この後はカップルになった二人が此れからの事を打ち合わせをする時間でした。
クレアは一生懸命「壁の花席」を探して見つけると今度は前と違ってゆっくりと其処に歩いて行きました。
席に戻るとモニークが待ってました。「クレア、お菓子、お菓子」と袋をもって合図をしてます。
そうです。クレアとモニークには此処に来れなかったクラスメートの為にクラスメートが用意した袋にお菓子を詰めて其れをスカートの下のパニエの中に入れて其れを気づかれないようにして外に出て学校が手配した馬車に乗って帰ると言う最後の仕事が待っていたのです。
モニークはクレア用の袋をクレアに手渡しました。「こんなに大きいの!?」とクレアは渡された袋を見て思いました。
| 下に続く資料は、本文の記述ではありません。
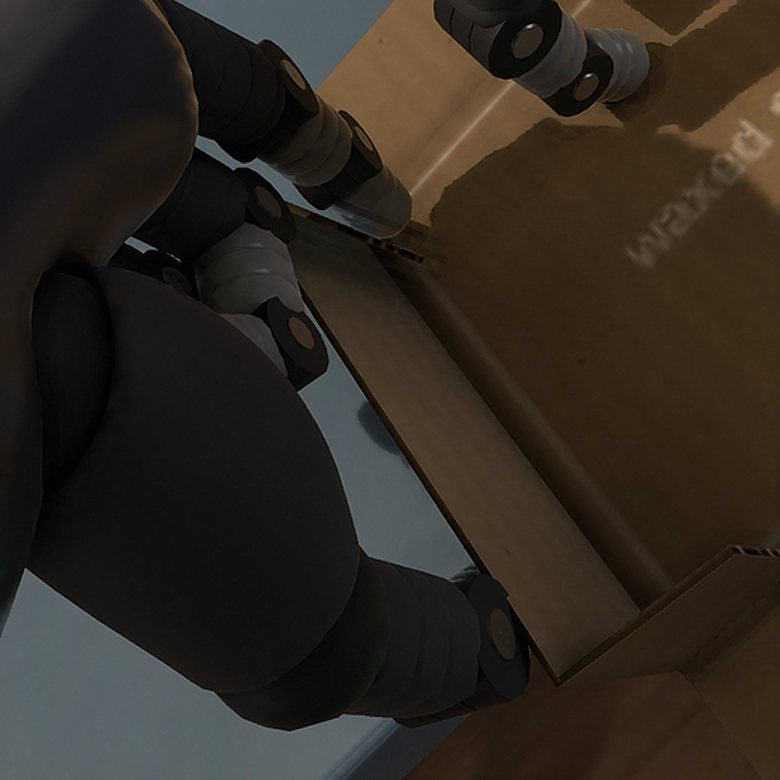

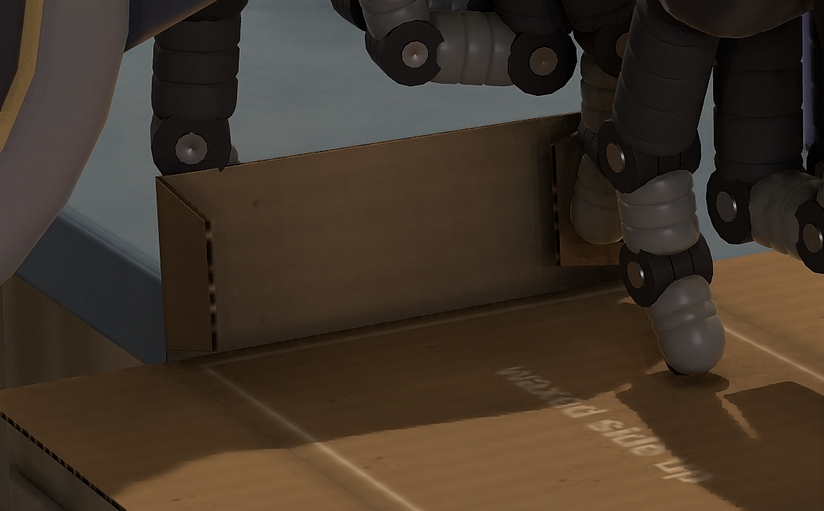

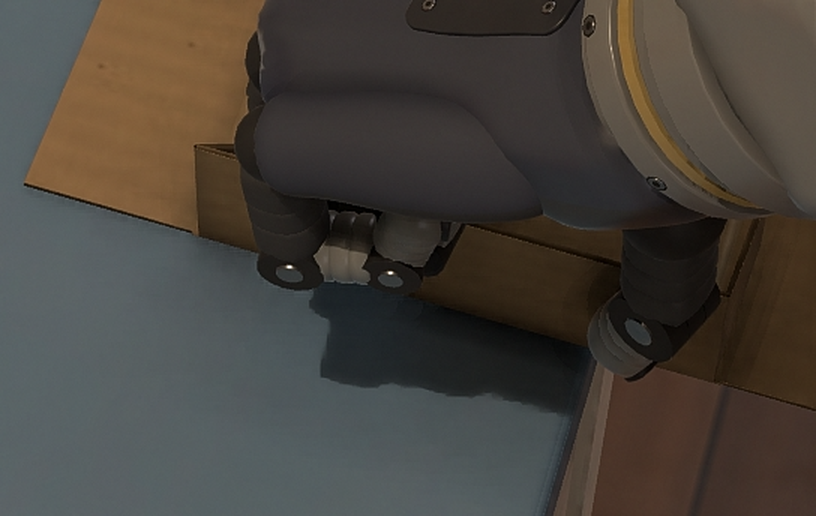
「壁の花席」のテーブルにあったお菓子は殆ど食べつくされてありません。二人は薄暗くなった事を良い事に他の席の残っているお菓子の残っているテーブルに移動してカップルが此れからの事を話すのに夢中になっている隙に其処のテーブルの上のお菓子を袋に詰めて回りました。
其れをカーテンの後ろに行ってかわるがわるにお互いを隠しながらパニエの中に袋を入れて其の上から袋を掴んで歩き始めました。重くて横歩きが精一杯です。モニークが兎に角外に出ようと言うので一番近くにあったドアから外に出ました。
とても歩ける様なもので無いのでクレアは周りを見て誰もいない事を良い事にパニエの中から袋を出して担ぎました。するとモニークも真似をして担ぎました。そうしないと重くてもって歩けないからです。
其れから二人は馬車がありそうな所を探して歩き始めました。
何処にも人ひとりいません。二人は一旦会場に戻ろうとしましたがどこのドアもしまっていて開いているドアが見つかりません。
「馬車が行ってしまったんじゃない?」とクレアが言うとモニークが士官学校と家の学校は近いから歩きましょうと言うとどんどん其の会場から離れて歩き始めました。
「ねぇ、お腹すかない?」とクレアが言いました。クレアはパーティ会場に付いてからジュースを飲んだだけで何も食べてなかったのです。モニークも同じでした。
二人は相談して少しぐらいなら袋の中のお菓子を食べて良いだろうという事になり座っては袋からお菓子を取り出して食べてはまた進んで座っては袋からお菓子を食べて進みを繰り返しました。
いくら言っても自分達が知っている道にたどり着きません。ついにモニークが自分達は道に迷っていると口に出しました。
此処はどこだろうと辺りを見渡しても同じ草原が月に照らされて続いているだけです。モニークは疲れ切っていました。ドレスが豪華な分、其れを支えるパニエも丈夫で重いのです。
次第に頑張り屋のモニークも口数が少なくなり髪もぼさぼさで目も映ろになってきました。